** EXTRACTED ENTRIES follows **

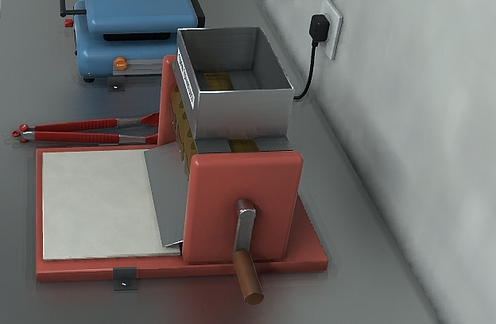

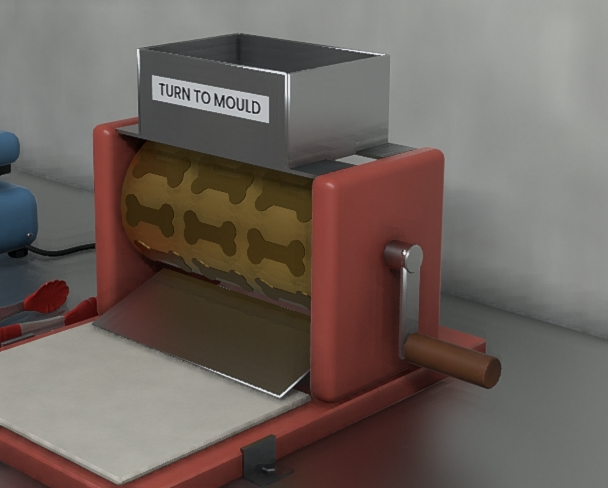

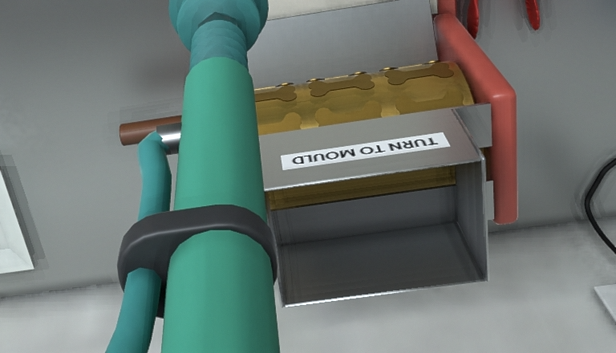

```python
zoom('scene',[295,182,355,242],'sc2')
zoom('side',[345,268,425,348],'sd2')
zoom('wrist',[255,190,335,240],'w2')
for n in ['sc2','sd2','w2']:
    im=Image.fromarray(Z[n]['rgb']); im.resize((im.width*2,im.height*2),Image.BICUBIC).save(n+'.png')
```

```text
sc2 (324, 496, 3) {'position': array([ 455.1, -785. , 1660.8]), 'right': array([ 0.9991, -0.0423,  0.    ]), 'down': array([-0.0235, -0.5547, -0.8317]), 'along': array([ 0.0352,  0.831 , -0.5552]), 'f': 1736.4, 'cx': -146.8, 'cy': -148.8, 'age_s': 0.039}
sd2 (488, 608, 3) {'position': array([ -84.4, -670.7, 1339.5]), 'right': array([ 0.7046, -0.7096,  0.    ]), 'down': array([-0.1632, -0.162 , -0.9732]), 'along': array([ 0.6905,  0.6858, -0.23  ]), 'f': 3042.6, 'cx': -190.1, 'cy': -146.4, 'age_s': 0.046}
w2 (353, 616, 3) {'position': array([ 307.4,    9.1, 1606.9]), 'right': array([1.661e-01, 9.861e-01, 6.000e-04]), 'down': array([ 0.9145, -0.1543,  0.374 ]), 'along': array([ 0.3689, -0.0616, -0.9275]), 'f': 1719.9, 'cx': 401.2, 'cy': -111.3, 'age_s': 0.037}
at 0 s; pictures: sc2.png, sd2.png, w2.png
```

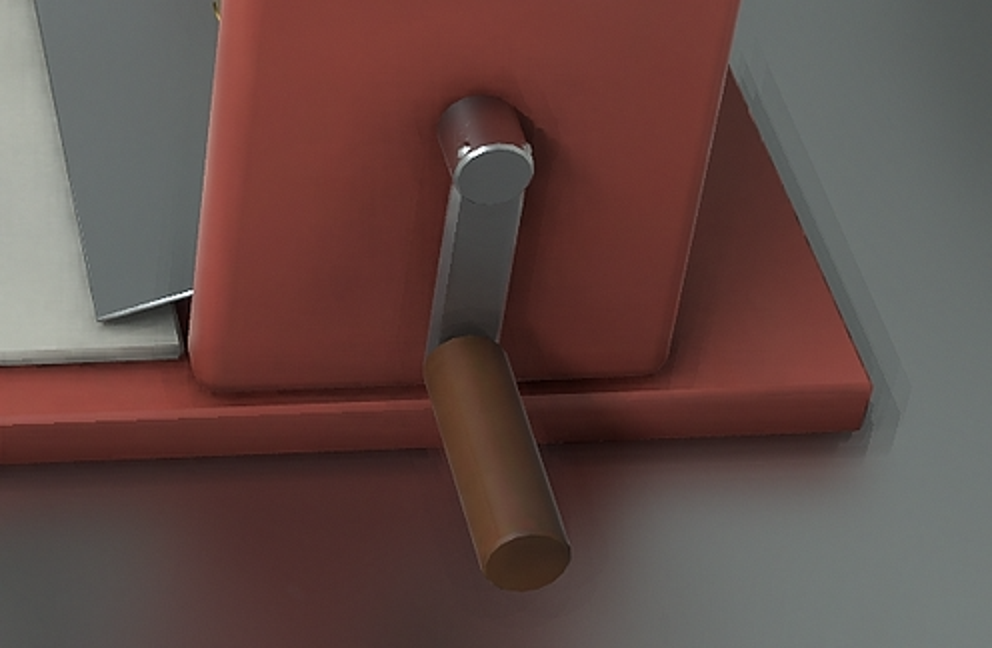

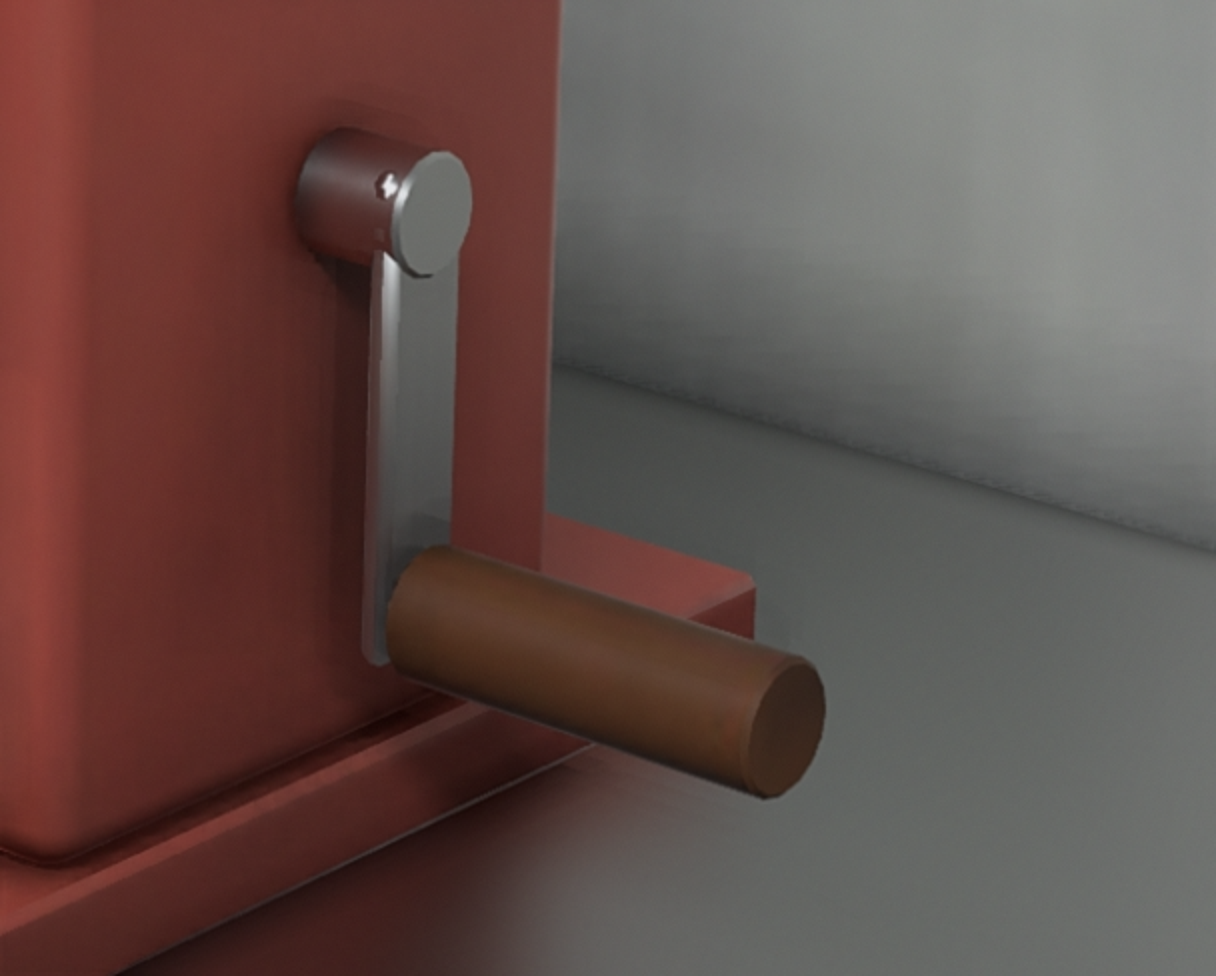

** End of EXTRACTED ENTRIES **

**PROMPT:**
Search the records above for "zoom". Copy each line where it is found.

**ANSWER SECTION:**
zoom('scene',[295,182,355,242],'sc2')
zoom('side',[345,268,425,348],'sd2')
zoom('wrist',[255,190,335,240],'w2')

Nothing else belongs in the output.